Another issue relates to the capability to perform aggregations on the multidimensional data. Databases are commonly queried for aggregations (e.g. summaries, minimums, maximums, counts, etc.) of detail data rather than individual data items. For example, a user might want to know sales data for a given period of time without regard to geographical distinctions. These types of queries are efficiently answered through aggregations. Aggregations are precomputed summaries of selected detail data that allow an OLAP system or a relational database to respond quickly to queries by avoiding collecting and aggregating detailed data during query execution. Without aggregations, the system needs to scan all of the rows containing the detailed data to answer these queries, resulting in potentially substantial processing delays. With aggregations, the system computes and materializes aggregations ahead of time so that when the query is submitted to the system, the appropriate summary already exists and can be sent to the user much more quickly. Calculating these aggregations, however, can be costly, both in terms of processing time and in terms of disk space consumed.

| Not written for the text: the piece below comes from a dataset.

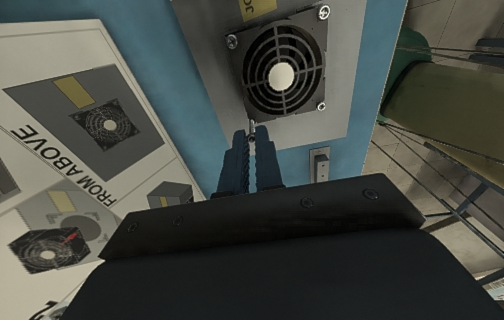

Many OLAP data stores contain read only data stored as records of a fixed size on write once, read many media such as CD-ROM and DVD, which are well suited to storing the records in a compressed format. Additionally, since compressed data is typically loaded into memory from a secondary storage device (such as a CD-ROM) faster than the equivalent uncompressed data (fewer bits to move) and decompressing methods are performed in memory, accessing and decompressing a compressed record from a secondary storage device can be significantly faster than accessing the equivalent uncompressed record. Also, a compression method of read only data can employ known characteristics of the floating point values to clean any noise created by its storage in a computer. Thus, a compression/decompression method for read only records of a fixed size in an OLAP data store can provide many benefits besides a reduction in the physical size of the stored data.

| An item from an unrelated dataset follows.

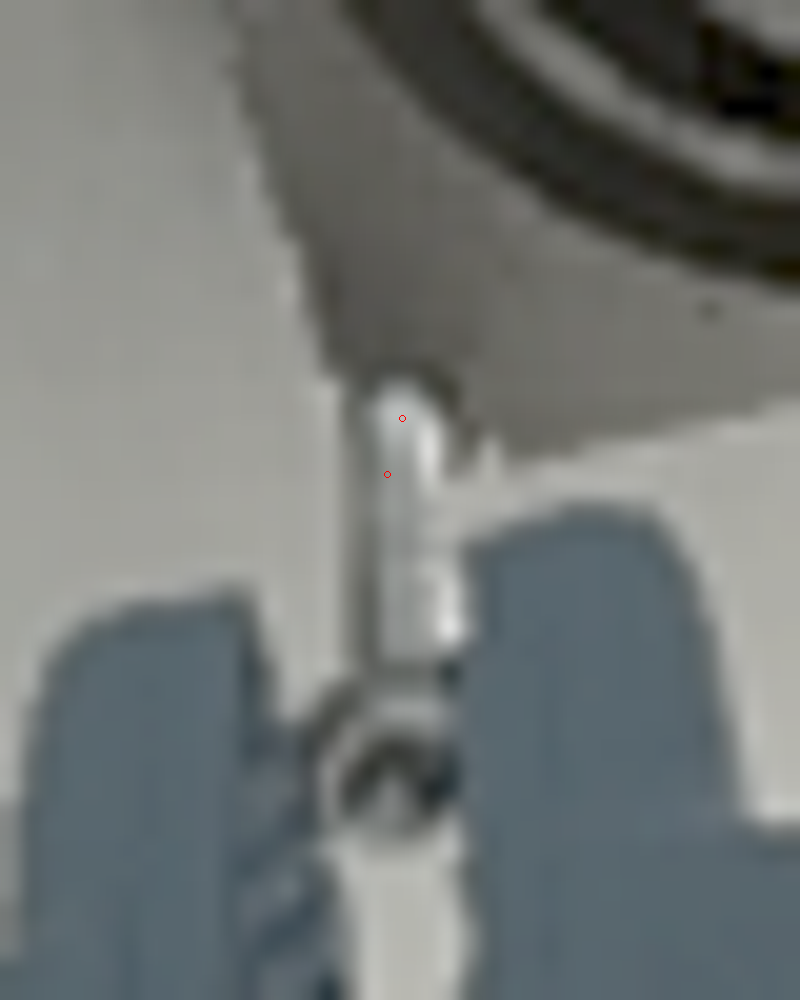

It is with respect to these considerations and others that the present invention has been made.
SUMMARY OF THE INVENTION
In accordance with one preferred aspect, the present invention relates to a method of compressing data in a plurality of records in a data store. The plurality of records are divided into at least one segment that includes a predetermined number of records that are arranged in a table. Each row represents a separate record and each column represents a particular field in each record. For each column that has floating point data, the floating point data is converted into integer data for each field in the column. The column width is set equal to zero bits for each column that has the same data repeated in each field. Also, for each column having integer data in the field associated with each record, the column width is set equal to the minimum number of bits necessary to represent the largest integer value in the column. Further, a header is included with the segment that indicates the predetermined number of records, the width of each column in the segment, the precision of each conversion from floating point data to integer data, the repeated data, and the original width for each column. When a record is accessed in a compressed segment, the header information is employed to decompress the width of the columns and restore the original data in each field of the accessed record.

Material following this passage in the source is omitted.